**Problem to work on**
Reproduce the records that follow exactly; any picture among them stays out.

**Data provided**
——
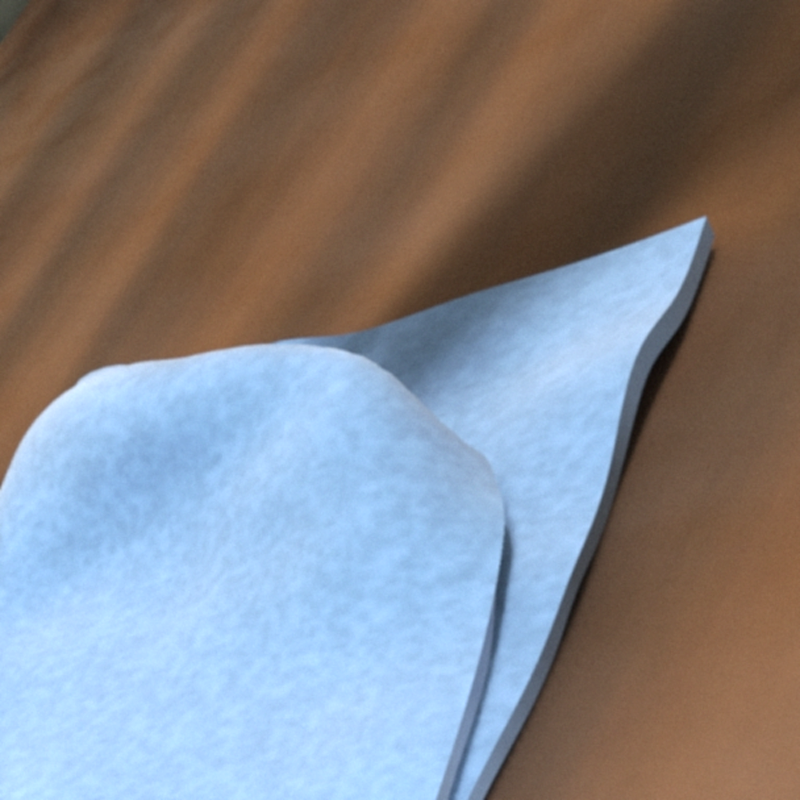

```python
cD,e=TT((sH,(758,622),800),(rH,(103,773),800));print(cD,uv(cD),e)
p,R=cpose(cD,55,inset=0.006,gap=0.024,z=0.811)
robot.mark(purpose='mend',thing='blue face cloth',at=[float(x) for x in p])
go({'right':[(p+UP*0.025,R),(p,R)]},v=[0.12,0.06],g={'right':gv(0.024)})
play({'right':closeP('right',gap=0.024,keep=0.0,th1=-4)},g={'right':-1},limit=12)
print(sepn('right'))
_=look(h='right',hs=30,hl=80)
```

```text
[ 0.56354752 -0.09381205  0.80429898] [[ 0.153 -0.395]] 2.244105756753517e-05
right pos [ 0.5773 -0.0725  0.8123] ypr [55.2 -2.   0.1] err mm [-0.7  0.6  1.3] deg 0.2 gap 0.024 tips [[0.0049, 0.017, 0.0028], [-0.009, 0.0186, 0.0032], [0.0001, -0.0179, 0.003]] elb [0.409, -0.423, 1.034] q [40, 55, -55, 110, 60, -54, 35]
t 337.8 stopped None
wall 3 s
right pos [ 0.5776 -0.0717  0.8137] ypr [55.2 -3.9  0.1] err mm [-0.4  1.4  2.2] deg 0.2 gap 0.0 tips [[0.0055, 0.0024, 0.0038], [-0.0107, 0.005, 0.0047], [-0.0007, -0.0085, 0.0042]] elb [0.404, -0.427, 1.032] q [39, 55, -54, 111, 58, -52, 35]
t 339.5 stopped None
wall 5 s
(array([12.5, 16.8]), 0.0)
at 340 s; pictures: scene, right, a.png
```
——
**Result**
```python
cD,e=TT((sH,(758,622),800),(rH,(103,773),800));print(cD,uv(cD),e)
p,R=cpose(cD,55,inset=0.006,gap=0.024,z=0.811)
robot.mark(purpose='mend',thing='blue face cloth',at=[float(x) for x in p])
go({'right':[(p+UP*0.025,R),(p,R)]},v=[0.12,0.06],g={'right':gv(0.024)})
play({'right':closeP('right',gap=0.024,keep=0.0,th1=-4)},g={'right':-1},limit=12)
print(sepn('right'))
_=look(h='right',hs=30,hl=80)
```

```text
[ 0.56354752 -0.09381205  0.80429898] [[ 0.153 -0.395]] 2.244105756753517e-05
right pos [ 0.5773 -0.0725  0.8123] ypr [55.2 -2.   0.1] err mm [-0.7  0.6  1.3] deg 0.2 gap 0.024 tips [[0.0049, 0.017, 0.0028], [-0.009, 0.0186, 0.0032], [0.0001, -0.0179, 0.003]] elb [0.409, -0.423, 1.034] q [40, 55, -55, 110, 60, -54, 35]
t 337.8 stopped None
wall 3 s
right pos [ 0.5776 -0.0717  0.8137] ypr [55.2 -3.9  0.1] err mm [-0.4  1.4  2.2] deg 0.2 gap 0.0 tips [[0.0055, 0.0024, 0.0038], [-0.0107, 0.005, 0.0047], [-0.0007, -0.0085, 0.0042]] elb [0.404, -0.427, 1.032] q [39, 55, -54, 111, 58, -52, 35]
t 339.5 stopped None
wall 5 s
(array([12.5, 16.8]), 0.0)
at 340 s; pictures: scene, right, a.png
```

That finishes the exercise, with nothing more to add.